Beads are among mankind’s oldest cultural artifacts and seemed to have had magical or spiritual associations rather than being purely items of adornment. Prayer beads are universal, dating back to the pre-Christian era and found throughout the world’s religious faiths. Most sources agree that the first appearance of prayer beads was in India as early as 500 B.C. From that nexus, prayer beads spread along trade routes, such as the Silk Road, to the Middle East, China and Japan. Prayer beads are variously named: prayer malas in the Hindu and many Asian traditions, Misbah in Muslim and Sufi traditions, Tazbi in Persia and Worry Beads in Turkey and Greece. In the Catholic faith, the beads were carved to resemble roses, hence the word rosary.

The first prayer beads (Sanskrit: mala, meaning “garland”) grew out of the Vedic tradition in India and were the prototype for prayer beads in later world cultures. The Vedic tradition had a great reverence for sound in which both the language and the Sanskrit alphabet were regarded as sacred. Sound (Vak) generates the forces of creation through its cosmic vibrations, which came to be represented by the varnamala, the garland of the fifty letters of the Sanskrit alphabet. Out of sound, therefore, comes being. Thus sound, in the Vedic tradition, is associated with the goddess or feminine principle, which later evolved into the anthropomorphic form of Sarasvati, so named for the river by which the Vedic practitioners sang their hymns. Among her attributes is a mala, representing the mantric sounds of the Sanskrit letters and the wisdom and power inherent in them. Chanting sacred sounds is the means to achieve union with absolute being.

Malas did not appear in the Buddhist tradition until sometime after the rise of the Mahayana (The Great Vehicle) in Asia. The first citation of the use of prayer beads occurs in the Soapberry Tree Sutra (Chinese: Mahuanzi; Japanese: Mokugenji). In this sutra, King Vaidurya of the kingdom of Nanda is beset with great conflicts: enemy attacks, diseases, etc. He begs the Buddha to give him a simple practice to help bring ease to his mind and to pacify the external discord. The Buddha tells him to string 108 seeds from the Soapberry tree (Sapindus saponaria) and recite the threefold refuge prayer: taking refuge in the Buddha as example, in the Dharma, the body of truth, and in the Sangha, the community of practitioners.

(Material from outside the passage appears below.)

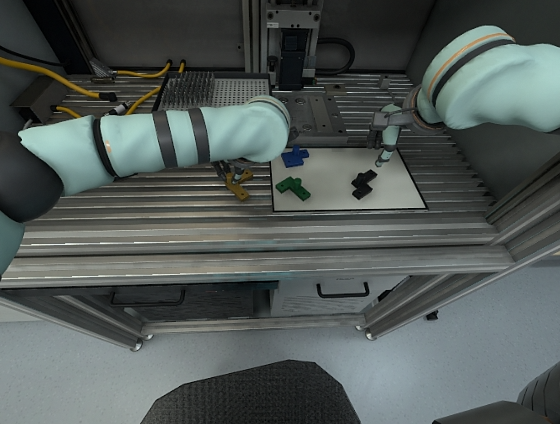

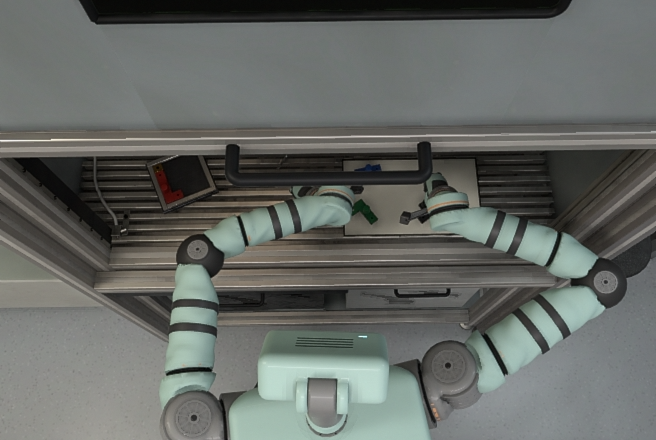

The Mahayana tradition initiated the concept of the bodhisattva, embodied forms of compassionate energy that alleviates the suffering of all sentient beings. With the development of the Mahayana tradition came a proliferation of meditational deities and an emphasis on devotional practices not found in the earlier monastic Theravadin tradition. The mala was the main tool to focus ones devotional energy and aspirations, as garlands of sacred sounds were offered again and again. The mala was seen to become imbued with spiritual energy as a result of these recitations.